American baseball player (1940–2022)

Ethan Allen Blackaby (July 24, 1940 – January 16, 2022) was an American professional baseball player who was an outfielder in Major League Baseball, appearing in 15 games for the Milwaukee Braves during the 1962 and 1964 seasons. He threw and batted left-handed, stood 5 ft 11 in tall and weighed 190 lb.

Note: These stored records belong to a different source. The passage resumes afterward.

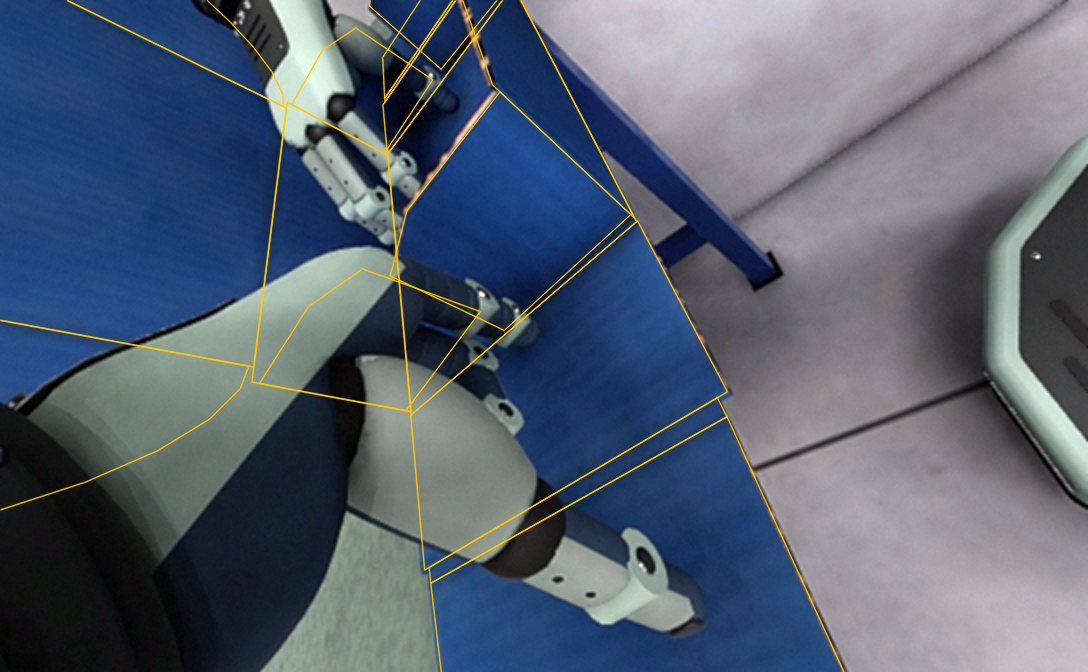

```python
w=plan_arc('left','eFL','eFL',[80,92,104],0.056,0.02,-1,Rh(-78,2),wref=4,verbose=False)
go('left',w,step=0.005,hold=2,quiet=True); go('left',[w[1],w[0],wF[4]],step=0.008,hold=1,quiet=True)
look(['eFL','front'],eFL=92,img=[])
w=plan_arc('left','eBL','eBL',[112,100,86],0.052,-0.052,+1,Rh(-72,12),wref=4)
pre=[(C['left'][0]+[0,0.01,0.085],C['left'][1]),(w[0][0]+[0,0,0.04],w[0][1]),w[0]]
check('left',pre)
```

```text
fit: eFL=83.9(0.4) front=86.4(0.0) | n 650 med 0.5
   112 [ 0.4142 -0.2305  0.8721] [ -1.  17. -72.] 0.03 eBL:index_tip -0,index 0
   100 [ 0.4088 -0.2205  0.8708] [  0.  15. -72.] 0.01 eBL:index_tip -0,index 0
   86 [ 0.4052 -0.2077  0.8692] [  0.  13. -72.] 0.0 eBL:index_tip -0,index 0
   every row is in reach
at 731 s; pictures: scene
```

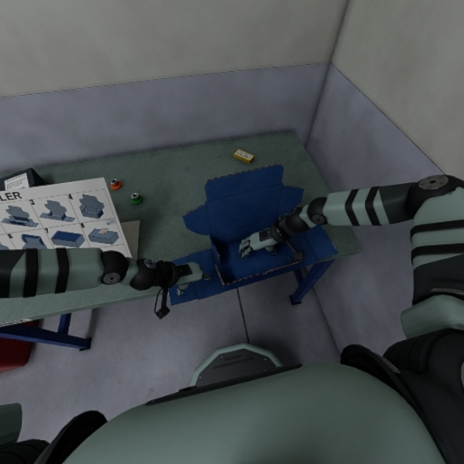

Born in Cincinnati, Ohio, Blackaby attended Canton, Illinois, High School, where he was a multi-sport standout athlete. He played baseball and football at the University of Illinois at Urbana–Champaign before signing with the Braves in 1961. His nine-year professional career included 1,073 games in minor league baseball, punctuated by his two trials with the Braves in the closing weeks of the 1962 and 1964 campaigns, when MLB rosters expanded to 40 players. In his debut on September 6, 1962, he doubled in his first MLB at bat against Ernie Broglio of the St. Louis Cardinals. He had entered the game as a pinch hitter for Braves' catcher Bob Uecker, who later became both a film and television actor and Baseball Hall of Fame play-by-play broadcaster. Blackaby collected only two other hits in the majors, both singles, in 25 at bats over his two brief trials.

After his playing days were over, Blackaby was part-owner and general manager of the Phoenix Giants of the Triple-A Pacific Coast League in the 1970s and early 1980s.

Blackaby died on January 16, 2022, at the age of 81.